The basket that she wears is different from those of the Dali area in a number of ways. Even using just the picture, some of these can be observed. In common with Dali-area backpacks, hers is also generally “square” (/rectanguar) in profile rather than having a round opening, as among the Baiku Yao in Nandan County, Guangxi. But the two Northwest Yunnan types are different in several other ways. Dali-area backpacks have four sturdy bamboo feet, which hold the backpack level and off of the earth when it is set down. The Liuku are example lacks this feature.

Such feet would not work with the Liuku example because it is less of a rectangular solid and more of a trapizoidal prizm (if I am remembering my geography properly), with a rectangular opening at the top that is larger than the rectangular base at the bottom. This is a feature (manifest more generally in narrowing-to-the-bottom forms) seen in pack baskets from (nearby) highland Myanmar and elsewhere in mainland Southeast Asia.

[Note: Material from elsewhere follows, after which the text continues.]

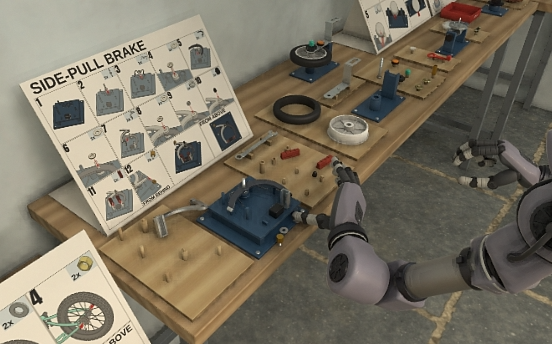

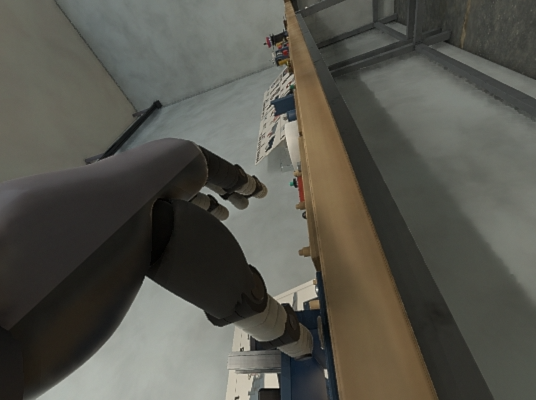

In addition to differing in shape, the weave of the Liuku area basket is also very different. It is more open, with larger bamboo strips but also larger spaces in between them. The key difference is the way that the vertical elements that run from the base to the rim work. A proper analysis of the weaving techniques in both types would be instructive, but the provisional way to put this is that the Liuku basket seems dependent on these vertical elements, which weave in and out around the static horizontal elements. In Dali-area baskets, in contrast, the vertical elements are static and the weaving is primarily done with very thin horizontal strips that encircle the basket, working upward from the base and producing a basket without large openings.

Comparing the Liuku basket with my own market shopping basket from Xizhouzhen near Dali, I see that the two use the same olive green commercial fabric straps. This commonality is very different, again, from the pack baskets of Nandan County, Guangxi, where the straps are themselves woven out of narrow strips of bamboo.

I wish I could have included the photograph here, but the whole point of Getty Images is to sell use rights to images. I hope that you went and checked out the picture. The picture is worth more than my words, but these words help move the basket study along.